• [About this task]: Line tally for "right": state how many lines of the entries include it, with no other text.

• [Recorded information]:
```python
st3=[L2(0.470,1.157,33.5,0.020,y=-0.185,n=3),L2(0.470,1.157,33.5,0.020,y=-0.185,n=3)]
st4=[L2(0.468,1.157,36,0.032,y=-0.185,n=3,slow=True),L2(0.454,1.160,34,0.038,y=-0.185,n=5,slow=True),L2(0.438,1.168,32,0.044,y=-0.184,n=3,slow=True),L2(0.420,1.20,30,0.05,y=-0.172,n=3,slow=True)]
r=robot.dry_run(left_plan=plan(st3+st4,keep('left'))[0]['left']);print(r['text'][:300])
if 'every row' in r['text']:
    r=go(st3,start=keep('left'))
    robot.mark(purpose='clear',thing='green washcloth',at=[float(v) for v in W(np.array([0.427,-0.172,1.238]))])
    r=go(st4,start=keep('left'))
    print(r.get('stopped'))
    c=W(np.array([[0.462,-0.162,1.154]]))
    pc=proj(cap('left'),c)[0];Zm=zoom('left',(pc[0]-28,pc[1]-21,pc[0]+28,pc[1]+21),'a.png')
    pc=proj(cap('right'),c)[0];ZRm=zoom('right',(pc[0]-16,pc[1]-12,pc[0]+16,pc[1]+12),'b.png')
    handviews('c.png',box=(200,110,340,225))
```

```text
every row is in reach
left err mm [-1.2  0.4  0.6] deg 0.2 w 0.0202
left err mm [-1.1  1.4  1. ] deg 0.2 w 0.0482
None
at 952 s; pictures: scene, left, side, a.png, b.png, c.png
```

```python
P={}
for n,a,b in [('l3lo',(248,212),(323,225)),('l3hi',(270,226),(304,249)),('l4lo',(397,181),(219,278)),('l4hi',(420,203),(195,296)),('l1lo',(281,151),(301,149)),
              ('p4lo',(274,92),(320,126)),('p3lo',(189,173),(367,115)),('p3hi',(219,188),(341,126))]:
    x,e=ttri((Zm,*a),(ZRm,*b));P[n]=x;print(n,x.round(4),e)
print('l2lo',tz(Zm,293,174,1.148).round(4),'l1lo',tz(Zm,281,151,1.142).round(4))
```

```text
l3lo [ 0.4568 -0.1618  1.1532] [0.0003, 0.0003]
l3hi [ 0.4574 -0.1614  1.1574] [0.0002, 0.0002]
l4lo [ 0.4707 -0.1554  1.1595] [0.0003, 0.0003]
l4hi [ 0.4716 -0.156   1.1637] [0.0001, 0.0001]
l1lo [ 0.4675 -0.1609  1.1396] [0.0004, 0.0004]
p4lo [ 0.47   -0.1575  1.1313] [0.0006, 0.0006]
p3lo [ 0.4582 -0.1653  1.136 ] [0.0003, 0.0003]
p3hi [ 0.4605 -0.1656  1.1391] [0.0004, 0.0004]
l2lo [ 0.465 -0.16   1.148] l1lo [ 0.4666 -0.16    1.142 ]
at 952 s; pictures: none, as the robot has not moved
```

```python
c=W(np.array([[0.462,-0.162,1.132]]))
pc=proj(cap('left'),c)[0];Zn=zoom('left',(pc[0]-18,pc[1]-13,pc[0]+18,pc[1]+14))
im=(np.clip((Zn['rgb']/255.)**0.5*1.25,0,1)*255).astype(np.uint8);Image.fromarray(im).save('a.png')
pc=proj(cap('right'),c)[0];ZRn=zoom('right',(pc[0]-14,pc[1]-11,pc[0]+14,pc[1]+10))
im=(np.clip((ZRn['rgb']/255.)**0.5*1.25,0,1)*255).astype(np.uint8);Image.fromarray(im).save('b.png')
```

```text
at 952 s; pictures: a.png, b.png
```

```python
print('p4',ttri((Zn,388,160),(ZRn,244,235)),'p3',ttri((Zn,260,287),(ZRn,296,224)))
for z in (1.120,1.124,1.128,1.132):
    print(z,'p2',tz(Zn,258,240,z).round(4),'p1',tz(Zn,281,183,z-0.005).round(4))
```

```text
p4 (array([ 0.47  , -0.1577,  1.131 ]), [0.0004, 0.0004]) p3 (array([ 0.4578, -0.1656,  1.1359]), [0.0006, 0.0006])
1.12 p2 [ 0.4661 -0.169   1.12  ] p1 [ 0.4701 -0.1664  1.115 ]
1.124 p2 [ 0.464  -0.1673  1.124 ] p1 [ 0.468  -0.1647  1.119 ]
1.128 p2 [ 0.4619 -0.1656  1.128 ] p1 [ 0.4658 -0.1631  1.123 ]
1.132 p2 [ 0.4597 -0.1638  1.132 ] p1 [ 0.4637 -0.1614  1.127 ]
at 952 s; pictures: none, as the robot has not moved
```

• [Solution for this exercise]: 2